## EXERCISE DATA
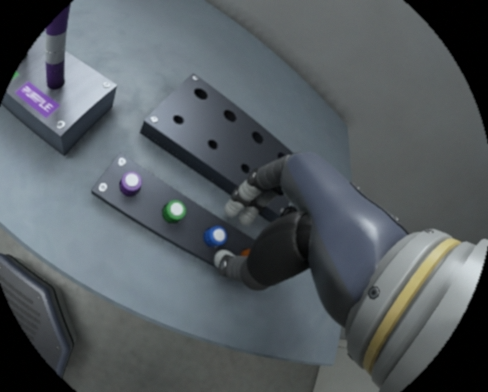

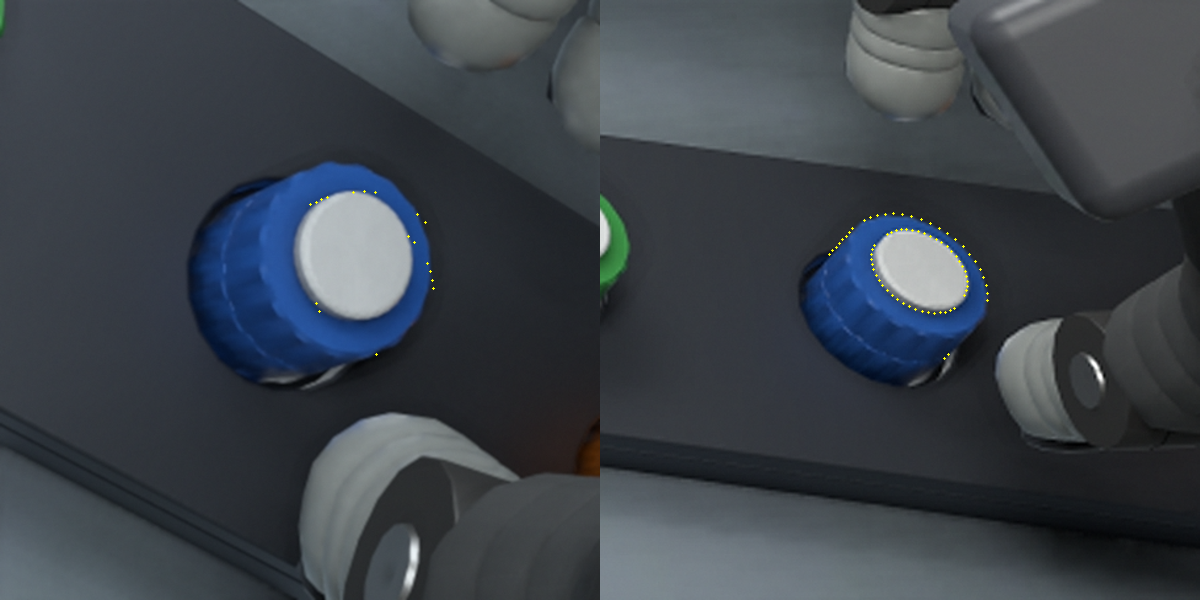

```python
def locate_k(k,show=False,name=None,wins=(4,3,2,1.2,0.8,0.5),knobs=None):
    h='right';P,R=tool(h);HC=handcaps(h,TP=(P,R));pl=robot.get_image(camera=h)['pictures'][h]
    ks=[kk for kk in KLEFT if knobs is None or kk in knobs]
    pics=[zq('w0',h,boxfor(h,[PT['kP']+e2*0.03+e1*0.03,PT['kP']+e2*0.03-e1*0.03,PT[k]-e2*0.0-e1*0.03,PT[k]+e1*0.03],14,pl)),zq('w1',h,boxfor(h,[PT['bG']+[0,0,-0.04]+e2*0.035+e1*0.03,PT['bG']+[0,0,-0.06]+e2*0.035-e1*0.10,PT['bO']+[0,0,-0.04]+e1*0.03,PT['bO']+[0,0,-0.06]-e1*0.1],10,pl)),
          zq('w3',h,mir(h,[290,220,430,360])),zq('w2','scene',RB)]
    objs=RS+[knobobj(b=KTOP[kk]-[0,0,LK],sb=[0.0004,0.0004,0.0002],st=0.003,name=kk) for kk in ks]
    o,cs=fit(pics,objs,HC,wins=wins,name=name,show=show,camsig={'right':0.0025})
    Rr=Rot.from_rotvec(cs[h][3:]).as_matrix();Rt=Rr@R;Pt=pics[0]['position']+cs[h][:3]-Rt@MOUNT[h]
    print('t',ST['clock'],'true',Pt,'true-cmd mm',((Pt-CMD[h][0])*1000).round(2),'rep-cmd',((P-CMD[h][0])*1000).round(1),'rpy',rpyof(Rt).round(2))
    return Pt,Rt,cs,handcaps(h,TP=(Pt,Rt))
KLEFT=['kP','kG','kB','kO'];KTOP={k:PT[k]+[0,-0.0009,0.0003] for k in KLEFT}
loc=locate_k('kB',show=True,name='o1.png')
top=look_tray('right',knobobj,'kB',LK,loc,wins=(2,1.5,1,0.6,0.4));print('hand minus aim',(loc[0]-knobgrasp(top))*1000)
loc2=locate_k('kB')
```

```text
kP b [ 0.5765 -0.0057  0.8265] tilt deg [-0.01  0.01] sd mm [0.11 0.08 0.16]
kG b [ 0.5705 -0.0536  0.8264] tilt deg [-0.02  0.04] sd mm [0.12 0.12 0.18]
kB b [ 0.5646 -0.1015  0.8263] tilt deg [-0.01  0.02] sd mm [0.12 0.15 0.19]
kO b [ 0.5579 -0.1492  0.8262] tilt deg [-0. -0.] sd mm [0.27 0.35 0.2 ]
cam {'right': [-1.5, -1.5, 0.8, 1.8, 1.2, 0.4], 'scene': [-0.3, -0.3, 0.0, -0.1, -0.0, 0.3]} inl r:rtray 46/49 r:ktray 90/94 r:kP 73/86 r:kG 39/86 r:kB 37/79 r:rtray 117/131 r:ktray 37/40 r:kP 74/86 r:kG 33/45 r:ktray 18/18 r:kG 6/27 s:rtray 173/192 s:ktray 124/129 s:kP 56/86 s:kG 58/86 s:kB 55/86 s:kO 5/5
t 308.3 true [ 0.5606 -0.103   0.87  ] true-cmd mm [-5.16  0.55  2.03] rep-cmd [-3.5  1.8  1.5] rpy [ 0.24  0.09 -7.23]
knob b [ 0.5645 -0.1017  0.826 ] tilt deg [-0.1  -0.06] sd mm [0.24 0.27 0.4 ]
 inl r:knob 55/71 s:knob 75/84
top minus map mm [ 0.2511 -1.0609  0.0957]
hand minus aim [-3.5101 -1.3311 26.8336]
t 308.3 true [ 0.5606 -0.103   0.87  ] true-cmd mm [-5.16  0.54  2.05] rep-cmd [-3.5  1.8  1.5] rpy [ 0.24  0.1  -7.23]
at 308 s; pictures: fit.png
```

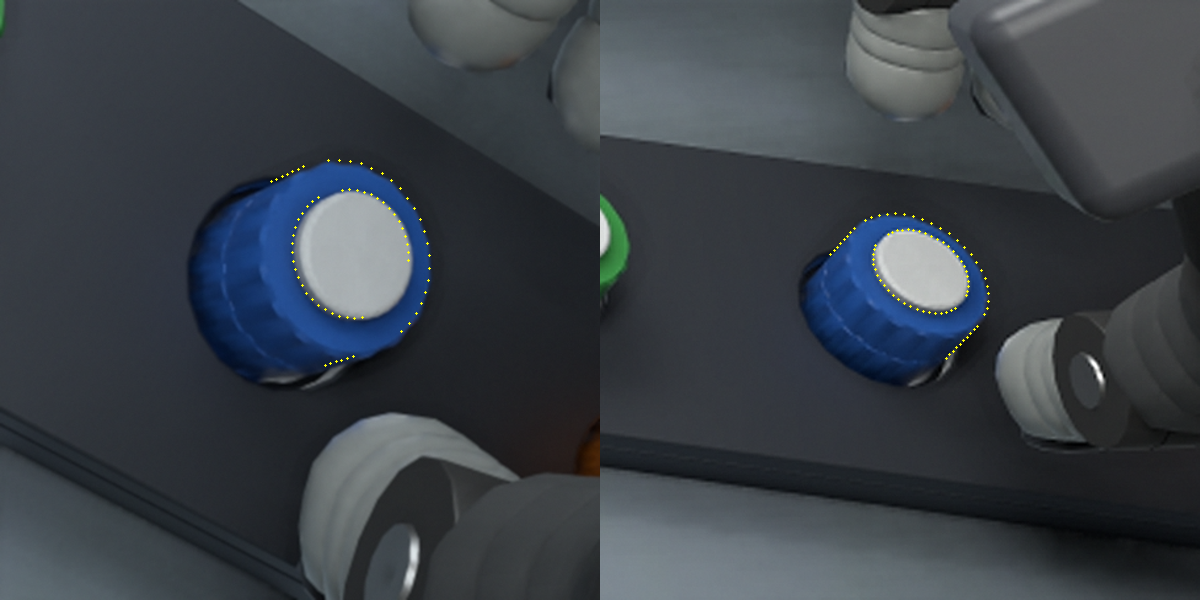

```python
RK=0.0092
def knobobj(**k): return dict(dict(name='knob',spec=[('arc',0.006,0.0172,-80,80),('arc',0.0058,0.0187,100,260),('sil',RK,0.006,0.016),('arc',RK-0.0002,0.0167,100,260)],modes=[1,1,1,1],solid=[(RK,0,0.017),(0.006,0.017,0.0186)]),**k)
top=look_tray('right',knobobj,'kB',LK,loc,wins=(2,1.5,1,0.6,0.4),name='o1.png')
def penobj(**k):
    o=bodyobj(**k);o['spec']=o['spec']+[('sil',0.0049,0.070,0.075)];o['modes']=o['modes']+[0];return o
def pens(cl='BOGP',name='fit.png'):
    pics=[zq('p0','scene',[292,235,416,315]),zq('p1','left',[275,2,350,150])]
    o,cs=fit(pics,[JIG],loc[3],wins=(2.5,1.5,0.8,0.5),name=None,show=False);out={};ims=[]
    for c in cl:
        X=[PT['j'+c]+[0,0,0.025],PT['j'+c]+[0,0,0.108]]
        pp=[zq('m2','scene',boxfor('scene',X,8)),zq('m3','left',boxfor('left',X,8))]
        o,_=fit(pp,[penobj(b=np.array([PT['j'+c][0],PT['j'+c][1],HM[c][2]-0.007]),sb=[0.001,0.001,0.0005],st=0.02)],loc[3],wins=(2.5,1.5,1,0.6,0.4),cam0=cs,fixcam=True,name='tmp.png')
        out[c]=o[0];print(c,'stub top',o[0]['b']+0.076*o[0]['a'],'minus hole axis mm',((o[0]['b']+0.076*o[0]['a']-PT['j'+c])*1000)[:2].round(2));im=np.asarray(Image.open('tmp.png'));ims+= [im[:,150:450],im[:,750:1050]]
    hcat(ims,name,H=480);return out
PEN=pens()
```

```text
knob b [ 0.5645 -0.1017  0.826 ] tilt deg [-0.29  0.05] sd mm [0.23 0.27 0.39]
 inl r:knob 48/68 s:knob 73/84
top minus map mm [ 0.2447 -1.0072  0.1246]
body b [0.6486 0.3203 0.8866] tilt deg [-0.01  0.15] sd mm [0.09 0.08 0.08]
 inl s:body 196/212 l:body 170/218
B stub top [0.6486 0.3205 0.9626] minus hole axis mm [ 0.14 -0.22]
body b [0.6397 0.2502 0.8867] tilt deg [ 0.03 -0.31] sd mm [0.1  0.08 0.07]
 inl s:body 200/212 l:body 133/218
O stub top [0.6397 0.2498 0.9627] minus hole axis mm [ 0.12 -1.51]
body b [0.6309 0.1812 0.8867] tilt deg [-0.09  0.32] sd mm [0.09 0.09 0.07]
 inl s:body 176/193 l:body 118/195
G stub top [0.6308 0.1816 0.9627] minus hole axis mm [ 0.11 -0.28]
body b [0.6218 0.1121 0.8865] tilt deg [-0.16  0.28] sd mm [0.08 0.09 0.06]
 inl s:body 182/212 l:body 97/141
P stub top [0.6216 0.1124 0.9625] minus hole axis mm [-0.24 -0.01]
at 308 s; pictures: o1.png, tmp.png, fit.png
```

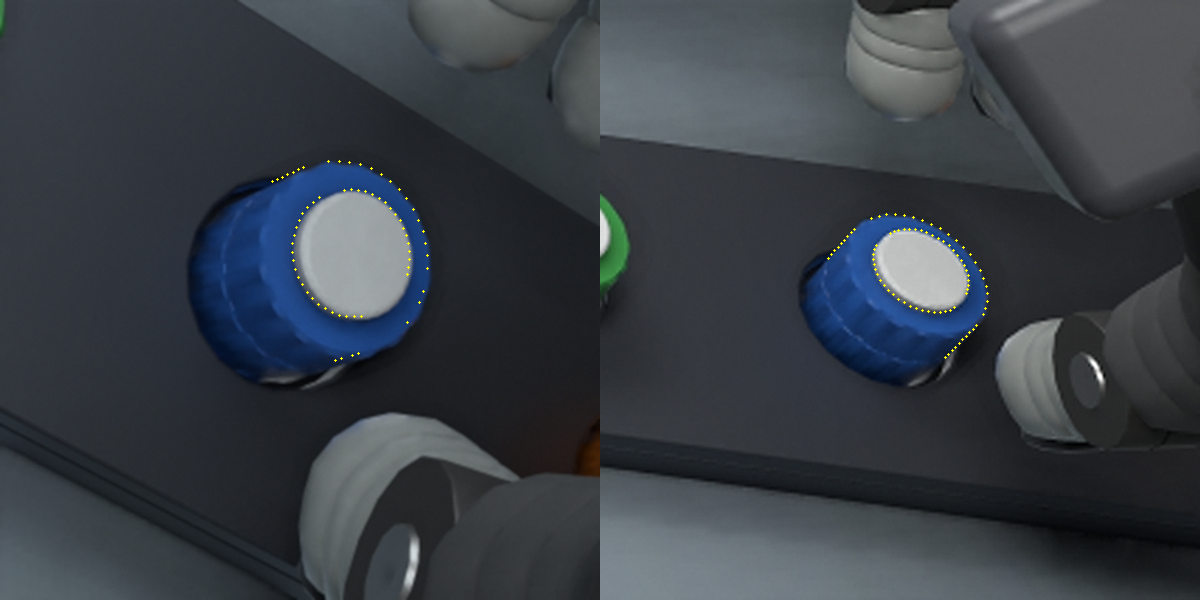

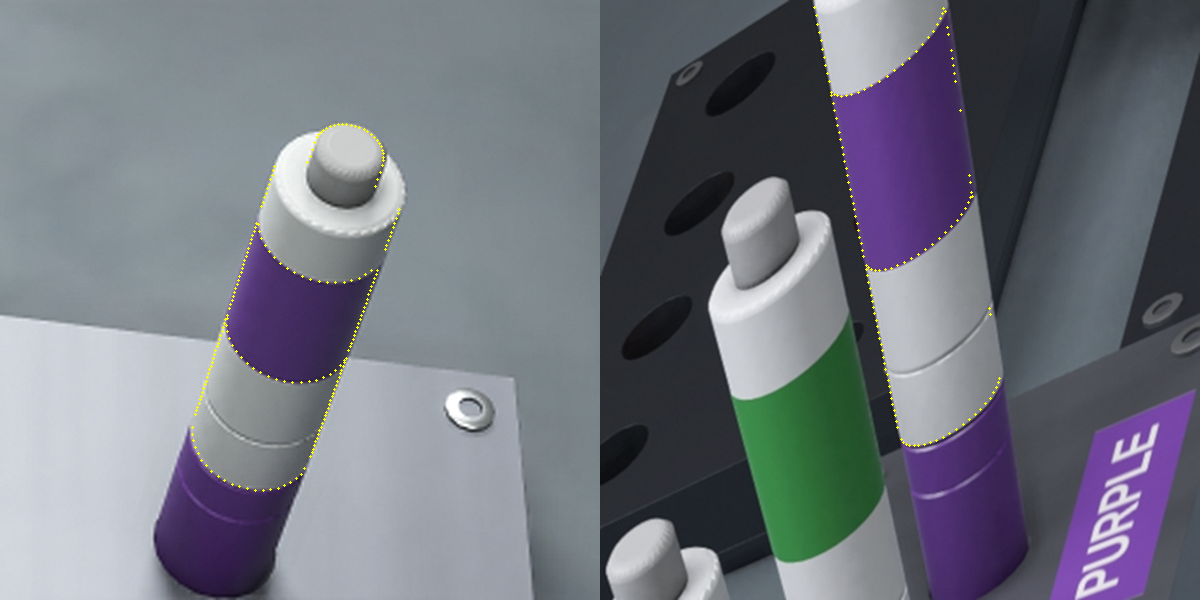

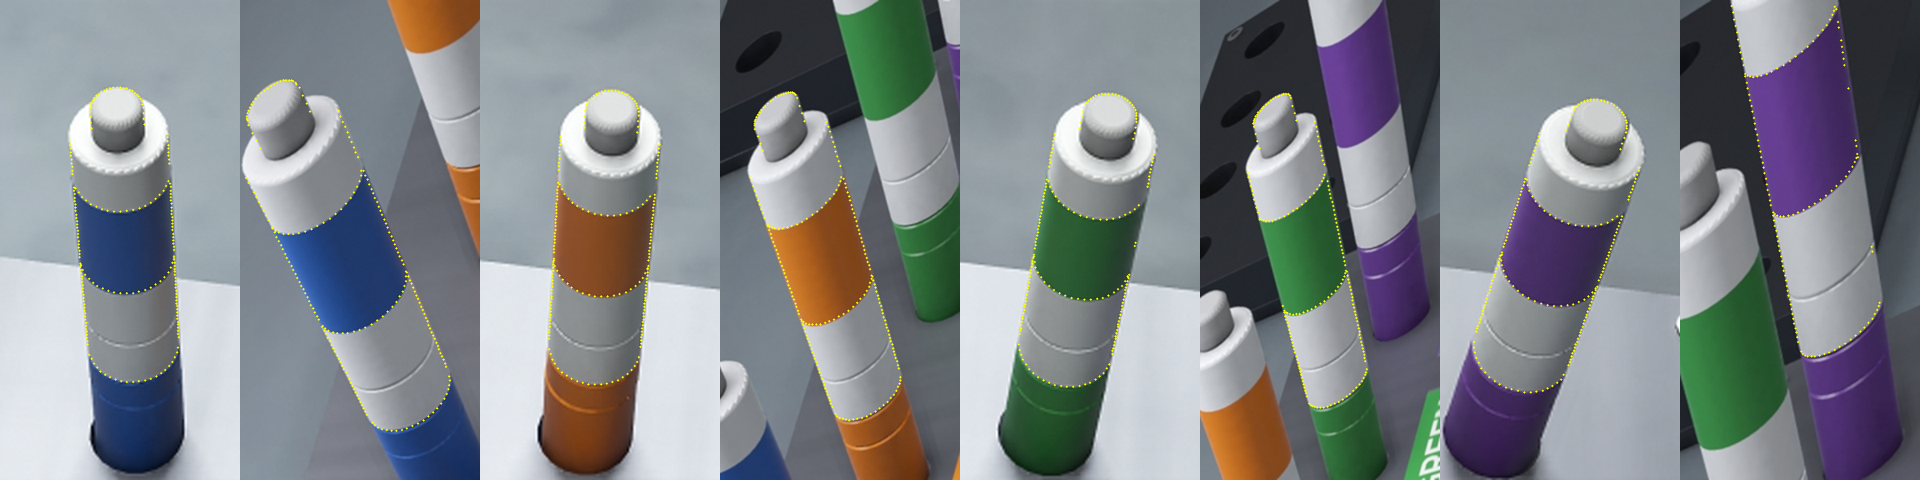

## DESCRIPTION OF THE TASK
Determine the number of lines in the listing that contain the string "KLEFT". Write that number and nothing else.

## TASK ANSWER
2